Israeli Town Vows to Rebuild After Fire

Written by Tim Mak on Monday March 21, 2011

The Israeli town of Beit Oren was ravaged by the Mount Carmel fires last year. But despite the destruction, the town's residents are promising to rebuild.

“The truth is that the Israeli way is not to do anything until a rope is around your neck,” says Ran Ronen, a respected member of Beit Oren, a town ravaged by the Mount Carmel fires last year.

Ronen is leading FrumForum on a tour of the damaged community, which was evacuated by the Israeli government in December as wildfires threatened the inhabitants of the small town that housed around 500 people.

Forty-four people died as a result of the fire, all of them killed in a single incident. A prison near the Beit Oren kibbutz was threatened by the fires, and so a bus filled with policemen was sent to assist with evacuation efforts. While enroute, the path was blocked by a tree and the bus was caught in the advancing flames – leading to the deaths of most on board.

The fire, which burned across 12,000 acres of land, caught both the kibbutz and Israeli government by surprise. With a population of around 7 million people, Israel had not yet found it economical to purchase planes for the purpose of fighting fires, which meant it took two days for the international community to respond. The government also failed to anticipate the fire by neglecting to clear brush in the area around their houses – something opposed by park rangers in the nearby national park.

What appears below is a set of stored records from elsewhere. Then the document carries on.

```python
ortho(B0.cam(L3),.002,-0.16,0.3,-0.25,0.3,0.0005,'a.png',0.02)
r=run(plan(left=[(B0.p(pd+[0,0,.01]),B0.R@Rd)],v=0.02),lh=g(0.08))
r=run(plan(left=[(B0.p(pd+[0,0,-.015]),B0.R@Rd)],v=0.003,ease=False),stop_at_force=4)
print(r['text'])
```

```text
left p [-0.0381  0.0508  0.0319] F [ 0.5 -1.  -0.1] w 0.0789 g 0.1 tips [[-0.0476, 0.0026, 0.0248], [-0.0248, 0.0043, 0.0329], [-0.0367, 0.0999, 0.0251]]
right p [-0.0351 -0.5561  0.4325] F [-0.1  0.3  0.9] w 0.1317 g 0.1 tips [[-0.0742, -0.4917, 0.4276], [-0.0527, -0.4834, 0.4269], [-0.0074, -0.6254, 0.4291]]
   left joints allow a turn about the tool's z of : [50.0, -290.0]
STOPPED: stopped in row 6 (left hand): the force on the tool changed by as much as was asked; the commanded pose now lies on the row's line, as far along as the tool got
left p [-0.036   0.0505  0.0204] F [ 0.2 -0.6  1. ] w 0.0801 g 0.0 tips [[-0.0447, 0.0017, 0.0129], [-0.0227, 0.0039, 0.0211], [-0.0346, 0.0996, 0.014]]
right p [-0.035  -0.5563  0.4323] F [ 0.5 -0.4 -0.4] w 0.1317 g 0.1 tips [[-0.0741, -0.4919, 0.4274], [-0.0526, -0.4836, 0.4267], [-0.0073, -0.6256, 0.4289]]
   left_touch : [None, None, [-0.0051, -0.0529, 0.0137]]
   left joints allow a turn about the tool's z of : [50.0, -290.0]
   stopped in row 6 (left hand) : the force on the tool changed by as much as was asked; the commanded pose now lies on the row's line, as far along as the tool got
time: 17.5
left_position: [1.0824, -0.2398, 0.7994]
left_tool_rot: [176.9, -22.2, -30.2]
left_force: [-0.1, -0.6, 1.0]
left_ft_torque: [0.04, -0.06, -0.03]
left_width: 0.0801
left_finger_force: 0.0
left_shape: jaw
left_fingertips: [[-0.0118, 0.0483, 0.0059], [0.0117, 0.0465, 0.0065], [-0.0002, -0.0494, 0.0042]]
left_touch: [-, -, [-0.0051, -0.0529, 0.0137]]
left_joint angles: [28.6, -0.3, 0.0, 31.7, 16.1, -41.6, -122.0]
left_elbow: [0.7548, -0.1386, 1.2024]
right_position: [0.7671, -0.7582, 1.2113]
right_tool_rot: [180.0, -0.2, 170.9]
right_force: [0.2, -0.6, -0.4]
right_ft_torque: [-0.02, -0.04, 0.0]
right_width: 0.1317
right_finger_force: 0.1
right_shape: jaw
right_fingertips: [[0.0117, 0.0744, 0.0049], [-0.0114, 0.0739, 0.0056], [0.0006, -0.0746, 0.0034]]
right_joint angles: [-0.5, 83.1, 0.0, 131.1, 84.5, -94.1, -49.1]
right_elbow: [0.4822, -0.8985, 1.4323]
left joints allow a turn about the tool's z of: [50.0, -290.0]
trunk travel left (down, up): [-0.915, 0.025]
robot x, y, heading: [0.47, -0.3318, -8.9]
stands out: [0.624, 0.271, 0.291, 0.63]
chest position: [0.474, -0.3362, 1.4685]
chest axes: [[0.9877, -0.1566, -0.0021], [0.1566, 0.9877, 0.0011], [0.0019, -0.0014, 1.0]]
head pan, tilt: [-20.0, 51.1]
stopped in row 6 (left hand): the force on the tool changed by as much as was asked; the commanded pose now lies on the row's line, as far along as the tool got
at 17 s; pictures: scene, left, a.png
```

“Yes, the Israeli way, we don’t plan too far into the future, we don’t act until something bad happens,” Ronen says. This might even be overstating it: after the forest fires, the Israeli government allotted not a dollar more for firefighting brigades.

The damage caused by the fire was savage, leveling an entire forest to the ground. Ronen tells FrumForum that in the picture below, trees used to stand up to thirty feet high.

Of the community’s 120 homes, half were damaged in the fire, with 35 houses a total loss.

Fifteen families still are homeless, and a hundred residents of the kibbutz have now left permanently, bringing the population of the small town to about 400 people. Orna Dagon, whose house was severely damaged in the fire, tells FrumForum she had only a few minutes to react to the evacuation order. The three things she grabbed from her house before she fled? A photo album, one terabyte of data, and her daughter’s mandolin.

Beit Oren is no stranger to rebuilding. In 1987, the financial collapse of the communal kibbutz that had been established there in the 1930s led to the departure of half of its residents. Since then, the privatization of the community has helped the community rebuild – a spirit which they need to embrace now more than ever.

“We came from the ashes,” says Ronen. “We will come from the ashes once again, like a phoenix.”

Tim Mak is in Israel as a Media Fellow with the new media organization Act for Israel.